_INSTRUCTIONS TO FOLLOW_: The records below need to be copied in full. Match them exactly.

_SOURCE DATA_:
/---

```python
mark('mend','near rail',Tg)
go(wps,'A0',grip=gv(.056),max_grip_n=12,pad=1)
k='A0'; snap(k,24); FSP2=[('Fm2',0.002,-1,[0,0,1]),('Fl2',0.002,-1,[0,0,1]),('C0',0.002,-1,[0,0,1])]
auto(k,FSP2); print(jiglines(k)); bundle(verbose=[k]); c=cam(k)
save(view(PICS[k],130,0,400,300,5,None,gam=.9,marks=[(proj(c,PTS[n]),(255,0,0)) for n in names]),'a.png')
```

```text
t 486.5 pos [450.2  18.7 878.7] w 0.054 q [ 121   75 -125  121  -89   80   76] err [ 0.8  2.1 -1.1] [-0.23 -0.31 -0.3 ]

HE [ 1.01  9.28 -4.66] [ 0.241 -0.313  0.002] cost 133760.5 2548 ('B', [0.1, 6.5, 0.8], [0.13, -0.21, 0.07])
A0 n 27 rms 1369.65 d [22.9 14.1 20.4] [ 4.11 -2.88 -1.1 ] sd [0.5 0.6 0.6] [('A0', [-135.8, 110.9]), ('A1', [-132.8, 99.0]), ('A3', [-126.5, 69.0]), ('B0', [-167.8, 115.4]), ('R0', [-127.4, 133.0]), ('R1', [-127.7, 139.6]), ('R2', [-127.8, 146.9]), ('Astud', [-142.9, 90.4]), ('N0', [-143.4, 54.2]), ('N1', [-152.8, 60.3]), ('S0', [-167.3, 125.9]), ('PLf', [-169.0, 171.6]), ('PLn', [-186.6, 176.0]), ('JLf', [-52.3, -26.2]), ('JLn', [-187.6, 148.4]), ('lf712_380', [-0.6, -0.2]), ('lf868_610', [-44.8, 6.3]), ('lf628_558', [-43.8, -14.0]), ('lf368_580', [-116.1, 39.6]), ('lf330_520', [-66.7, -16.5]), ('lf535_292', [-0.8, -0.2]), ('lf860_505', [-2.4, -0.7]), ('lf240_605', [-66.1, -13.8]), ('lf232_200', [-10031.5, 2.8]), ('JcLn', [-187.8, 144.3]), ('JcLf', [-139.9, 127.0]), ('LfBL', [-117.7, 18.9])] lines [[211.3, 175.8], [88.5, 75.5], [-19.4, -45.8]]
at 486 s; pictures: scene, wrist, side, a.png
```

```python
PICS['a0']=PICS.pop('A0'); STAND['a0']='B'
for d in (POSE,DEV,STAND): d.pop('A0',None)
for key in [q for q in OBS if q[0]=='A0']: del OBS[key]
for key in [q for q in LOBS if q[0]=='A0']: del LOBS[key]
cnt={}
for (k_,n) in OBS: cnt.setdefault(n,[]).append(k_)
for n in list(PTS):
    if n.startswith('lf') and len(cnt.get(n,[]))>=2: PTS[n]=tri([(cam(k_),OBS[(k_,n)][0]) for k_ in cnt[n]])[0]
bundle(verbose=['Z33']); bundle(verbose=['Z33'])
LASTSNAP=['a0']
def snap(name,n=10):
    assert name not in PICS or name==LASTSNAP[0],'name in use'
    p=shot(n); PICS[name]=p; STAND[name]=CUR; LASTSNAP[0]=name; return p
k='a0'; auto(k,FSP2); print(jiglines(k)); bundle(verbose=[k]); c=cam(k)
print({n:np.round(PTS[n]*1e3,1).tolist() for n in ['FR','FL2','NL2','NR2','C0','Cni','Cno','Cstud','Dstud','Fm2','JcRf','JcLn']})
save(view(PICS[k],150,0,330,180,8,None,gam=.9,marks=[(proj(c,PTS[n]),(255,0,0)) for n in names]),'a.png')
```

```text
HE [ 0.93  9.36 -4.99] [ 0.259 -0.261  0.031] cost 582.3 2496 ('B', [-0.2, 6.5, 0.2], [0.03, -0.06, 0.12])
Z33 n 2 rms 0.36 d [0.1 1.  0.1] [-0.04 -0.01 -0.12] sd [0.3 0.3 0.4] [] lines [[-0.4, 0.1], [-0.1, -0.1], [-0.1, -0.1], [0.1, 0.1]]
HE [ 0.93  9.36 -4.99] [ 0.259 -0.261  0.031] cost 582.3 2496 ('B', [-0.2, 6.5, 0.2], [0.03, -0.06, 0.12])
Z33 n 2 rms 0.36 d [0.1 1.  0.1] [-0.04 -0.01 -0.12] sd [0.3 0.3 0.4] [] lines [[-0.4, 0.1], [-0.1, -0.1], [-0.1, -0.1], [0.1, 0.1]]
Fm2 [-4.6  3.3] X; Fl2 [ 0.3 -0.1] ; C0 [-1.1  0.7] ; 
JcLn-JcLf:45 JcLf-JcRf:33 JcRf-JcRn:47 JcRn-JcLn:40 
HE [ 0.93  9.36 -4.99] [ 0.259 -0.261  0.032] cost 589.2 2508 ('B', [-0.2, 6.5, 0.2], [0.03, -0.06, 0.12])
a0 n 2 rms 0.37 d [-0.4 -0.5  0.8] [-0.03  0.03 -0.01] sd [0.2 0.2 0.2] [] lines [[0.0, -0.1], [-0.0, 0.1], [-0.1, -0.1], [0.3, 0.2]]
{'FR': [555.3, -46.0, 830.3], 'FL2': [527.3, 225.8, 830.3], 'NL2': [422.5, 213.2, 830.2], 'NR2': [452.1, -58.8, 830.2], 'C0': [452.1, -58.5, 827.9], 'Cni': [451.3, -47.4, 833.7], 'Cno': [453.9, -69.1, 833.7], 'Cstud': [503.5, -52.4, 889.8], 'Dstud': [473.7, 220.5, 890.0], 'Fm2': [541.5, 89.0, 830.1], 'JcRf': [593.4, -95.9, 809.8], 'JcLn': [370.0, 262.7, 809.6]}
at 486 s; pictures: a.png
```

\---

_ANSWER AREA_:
```python
mark('mend','near rail',Tg)
go(wps,'A0',grip=gv(.056),max_grip_n=12,pad=1)
k='A0'; snap(k,24); FSP2=[('Fm2',0.002,-1,[0,0,1]),('Fl2',0.002,-1,[0,0,1]),('C0',0.002,-1,[0,0,1])]
auto(k,FSP2); print(jiglines(k)); bundle(verbose=[k]); c=cam(k)
save(view(PICS[k],130,0,400,300,5,None,gam=.9,marks=[(proj(c,PTS[n]),(255,0,0)) for n in names]),'a.png')
```

```text
t 486.5 pos [450.2  18.7 878.7] w 0.054 q [ 121   75 -125  121  -89   80   76] err [ 0.8  2.1 -1.1] [-0.23 -0.31 -0.3 ]

HE [ 1.01  9.28 -4.66] [ 0.241 -0.313  0.002] cost 133760.5 2548 ('B', [0.1, 6.5, 0.8], [0.13, -0.21, 0.07])
A0 n 27 rms 1369.65 d [22.9 14.1 20.4] [ 4.11 -2.88 -1.1 ] sd [0.5 0.6 0.6] [('A0', [-135.8, 110.9]), ('A1', [-132.8, 99.0]), ('A3', [-126.5, 69.0]), ('B0', [-167.8, 115.4]), ('R0', [-127.4, 133.0]), ('R1', [-127.7, 139.6]), ('R2', [-127.8, 146.9]), ('Astud', [-142.9, 90.4]), ('N0', [-143.4, 54.2]), ('N1', [-152.8, 60.3]), ('S0', [-167.3, 125.9]), ('PLf', [-169.0, 171.6]), ('PLn', [-186.6, 176.0]), ('JLf', [-52.3, -26.2]), ('JLn', [-187.6, 148.4]), ('lf712_380', [-0.6, -0.2]), ('lf868_610', [-44.8, 6.3]), ('lf628_558', [-43.8, -14.0]), ('lf368_580', [-116.1, 39.6]), ('lf330_520', [-66.7, -16.5]), ('lf535_292', [-0.8, -0.2]), ('lf860_505', [-2.4, -0.7]), ('lf240_605', [-66.1, -13.8]), ('lf232_200', [-10031.5, 2.8]), ('JcLn', [-187.8, 144.3]), ('JcLf', [-139.9, 127.0]), ('LfBL', [-117.7, 18.9])] lines [[211.3, 175.8], [88.5, 75.5], [-19.4, -45.8]]
at 486 s; pictures: scene, wrist, side, a.png
```

```python
PICS['a0']=PICS.pop('A0'); STAND['a0']='B'
for d in (POSE,DEV,STAND): d.pop('A0',None)
for key in [q for q in OBS if q[0]=='A0']: del OBS[key]
for key in [q for q in LOBS if q[0]=='A0']: del LOBS[key]
cnt={}
for (k_,n) in OBS: cnt.setdefault(n,[]).append(k_)
for n in list(PTS):
    if n.startswith('lf') and len(cnt.get(n,[]))>=2: PTS[n]=tri([(cam(k_),OBS[(k_,n)][0]) for k_ in cnt[n]])[0]
bundle(verbose=['Z33']); bundle(verbose=['Z33'])
LASTSNAP=['a0']
def snap(name,n=10):
    assert name not in PICS or name==LASTSNAP[0],'name in use'
    p=shot(n); PICS[name]=p; STAND[name]=CUR; LASTSNAP[0]=name; return p
k='a0'; auto(k,FSP2); print(jiglines(k)); bundle(verbose=[k]); c=cam(k)
print({n:np.round(PTS[n]*1e3,1).tolist() for n in ['FR','FL2','NL2','NR2','C0','Cni','Cno','Cstud','Dstud','Fm2','JcRf','JcLn']})
save(view(PICS[k],150,0,330,180,8,None,gam=.9,marks=[(proj(c,PTS[n]),(255,0,0)) for n in names]),'a.png')
```

```text
HE [ 0.93  9.36 -4.99] [ 0.259 -0.261  0.031] cost 582.3 2496 ('B', [-0.2, 6.5, 0.2], [0.03, -0.06, 0.12])
Z33 n 2 rms 0.36 d [0.1 1.  0.1] [-0.04 -0.01 -0.12] sd [0.3 0.3 0.4] [] lines [[-0.4, 0.1], [-0.1, -0.1], [-0.1, -0.1], [0.1, 0.1]]
HE [ 0.93  9.36 -4.99] [ 0.259 -0.261  0.031] cost 582.3 2496 ('B', [-0.2, 6.5, 0.2], [0.03, -0.06, 0.12])
Z33 n 2 rms 0.36 d [0.1 1.  0.1] [-0.04 -0.01 -0.12] sd [0.3 0.3 0.4] [] lines [[-0.4, 0.1], [-0.1, -0.1], [-0.1, -0.1], [0.1, 0.1]]
Fm2 [-4.6  3.3] X; Fl2 [ 0.3 -0.1] ; C0 [-1.1  0.7] ; 
JcLn-JcLf:45 JcLf-JcRf:33 JcRf-JcRn:47 JcRn-JcLn:40 
HE [ 0.93  9.36 -4.99] [ 0.259 -0.261  0.032] cost 589.2 2508 ('B', [-0.2, 6.5, 0.2], [0.03, -0.06, 0.12])
a0 n 2 rms 0.37 d [-0.4 -0.5  0.8] [-0.03  0.03 -0.01] sd [0.2 0.2 0.2] [] lines [[0.0, -0.1], [-0.0, 0.1], [-0.1, -0.1], [0.3, 0.2]]
{'FR': [555.3, -46.0, 830.3], 'FL2': [527.3, 225.8, 830.3], 'NL2': [422.5, 213.2, 830.2], 'NR2': [452.1, -58.8, 830.2], 'C0': [452.1, -58.5, 827.9], 'Cni': [451.3, -47.4, 833.7], 'Cno': [453.9, -69.1, 833.7], 'Cstud': [503.5, -52.4, 889.8], 'Dstud': [473.7, 220.5, 890.0], 'Fm2': [541.5, 89.0, 830.1], 'JcRf': [593.4, -95.9, 809.8], 'JcLn': [370.0, 262.7, 809.6]}
at 486 s; pictures: a.png
```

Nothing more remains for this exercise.